In 1991, during the 1st Persian Gulf War, investigative journalist Douglas Valentine traveled to Thailand and interviewed a group of legendary CIA officers who had helped run the secret war in Laos and other clandestine operations in the Indochina Wars.
Among them was Anthony Poshepny (aka Tony Poe), the prototype for Colonel Kurtz in Francis Ford Coppola’s epic 1979 film Apocalypse Now—a covert warrior who went off the deep end and established a secret jungle enclave where enemy body parts were displayed.[1]
Now 66, Poshepny lived at the time in a big, beautiful home in a fancy neighborhood in Udon Thani, Thailand, home of a major U.S. air base during the Indochina Wars used for carrying out secret bombing missions over Laos.
Poshepny owned a lumber and security consultant business and a sugar and tapioca farm; he was considered around town to be a friendly guy but a belligerent drunk.
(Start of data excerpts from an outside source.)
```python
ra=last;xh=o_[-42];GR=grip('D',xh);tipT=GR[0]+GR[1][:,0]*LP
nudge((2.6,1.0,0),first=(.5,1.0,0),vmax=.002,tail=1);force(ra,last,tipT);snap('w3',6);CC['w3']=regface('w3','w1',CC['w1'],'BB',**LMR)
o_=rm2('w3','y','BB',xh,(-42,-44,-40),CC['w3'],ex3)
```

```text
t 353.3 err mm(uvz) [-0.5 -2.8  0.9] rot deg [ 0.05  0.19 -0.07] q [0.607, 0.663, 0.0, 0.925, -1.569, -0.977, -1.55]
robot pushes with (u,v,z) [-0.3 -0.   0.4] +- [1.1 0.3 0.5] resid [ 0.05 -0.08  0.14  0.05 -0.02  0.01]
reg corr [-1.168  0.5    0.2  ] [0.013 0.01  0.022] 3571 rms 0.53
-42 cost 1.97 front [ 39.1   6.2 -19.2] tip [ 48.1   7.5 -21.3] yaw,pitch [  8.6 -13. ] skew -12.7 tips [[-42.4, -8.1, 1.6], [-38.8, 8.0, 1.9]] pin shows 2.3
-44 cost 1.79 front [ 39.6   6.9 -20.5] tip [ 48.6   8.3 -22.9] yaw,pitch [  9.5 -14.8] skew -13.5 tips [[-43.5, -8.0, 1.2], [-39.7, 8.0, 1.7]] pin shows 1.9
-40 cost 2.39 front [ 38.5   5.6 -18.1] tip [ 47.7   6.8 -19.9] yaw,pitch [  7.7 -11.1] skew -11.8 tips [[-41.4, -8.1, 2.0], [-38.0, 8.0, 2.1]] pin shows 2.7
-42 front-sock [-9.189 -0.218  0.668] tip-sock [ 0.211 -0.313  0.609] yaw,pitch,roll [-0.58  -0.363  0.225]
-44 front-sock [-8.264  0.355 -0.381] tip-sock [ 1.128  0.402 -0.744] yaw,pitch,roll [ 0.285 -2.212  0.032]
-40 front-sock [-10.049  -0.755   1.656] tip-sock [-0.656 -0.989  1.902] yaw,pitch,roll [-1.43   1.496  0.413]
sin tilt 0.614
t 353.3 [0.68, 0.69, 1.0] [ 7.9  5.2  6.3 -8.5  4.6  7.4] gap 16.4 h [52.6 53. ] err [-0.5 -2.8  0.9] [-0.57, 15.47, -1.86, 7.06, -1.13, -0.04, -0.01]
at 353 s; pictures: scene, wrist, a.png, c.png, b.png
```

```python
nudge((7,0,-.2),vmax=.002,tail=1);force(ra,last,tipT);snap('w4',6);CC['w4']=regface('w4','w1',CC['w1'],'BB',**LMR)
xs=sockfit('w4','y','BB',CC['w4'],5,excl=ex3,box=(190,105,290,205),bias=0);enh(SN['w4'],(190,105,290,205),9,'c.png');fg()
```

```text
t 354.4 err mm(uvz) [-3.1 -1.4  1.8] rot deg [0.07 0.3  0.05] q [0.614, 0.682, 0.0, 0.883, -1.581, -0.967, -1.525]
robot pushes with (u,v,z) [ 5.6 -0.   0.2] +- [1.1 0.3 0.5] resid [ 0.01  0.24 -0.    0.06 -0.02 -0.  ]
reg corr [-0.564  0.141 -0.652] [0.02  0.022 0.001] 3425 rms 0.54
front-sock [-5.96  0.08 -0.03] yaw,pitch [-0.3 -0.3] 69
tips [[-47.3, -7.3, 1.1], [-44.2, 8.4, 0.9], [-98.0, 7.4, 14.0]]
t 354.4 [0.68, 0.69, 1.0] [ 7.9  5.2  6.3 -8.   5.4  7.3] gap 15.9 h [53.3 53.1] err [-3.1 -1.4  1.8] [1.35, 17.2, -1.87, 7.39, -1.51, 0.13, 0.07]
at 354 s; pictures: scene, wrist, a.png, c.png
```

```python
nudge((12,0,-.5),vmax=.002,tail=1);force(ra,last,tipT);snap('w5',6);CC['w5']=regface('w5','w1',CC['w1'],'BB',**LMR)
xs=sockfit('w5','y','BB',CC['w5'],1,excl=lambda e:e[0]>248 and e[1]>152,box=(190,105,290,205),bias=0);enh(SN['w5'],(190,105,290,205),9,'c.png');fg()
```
Poshepny’s father had been a naval officer and he had become desensitized to violence serving with the Marines in the Battle of Iwo Jima during World War II.
During a meeting with Poshepny, who suffered from diabetes and cirrhosis from years of heavy drinking, Valentine noticed that he was missing two middle fingers. Poshepny also liked to tell obscene jokes.
He told Valentine that he was proud of things he had done with political implications, notably his involvement in a failed CIA coup against Indonesian socialist leader Sukarno in 1958, where he and CIA officer “Pat” Landry supplied mutinous military forces in oil-rich Sumatra with M16s and thousands of rounds of ammunition. “It was an adventure,” Poshepny said.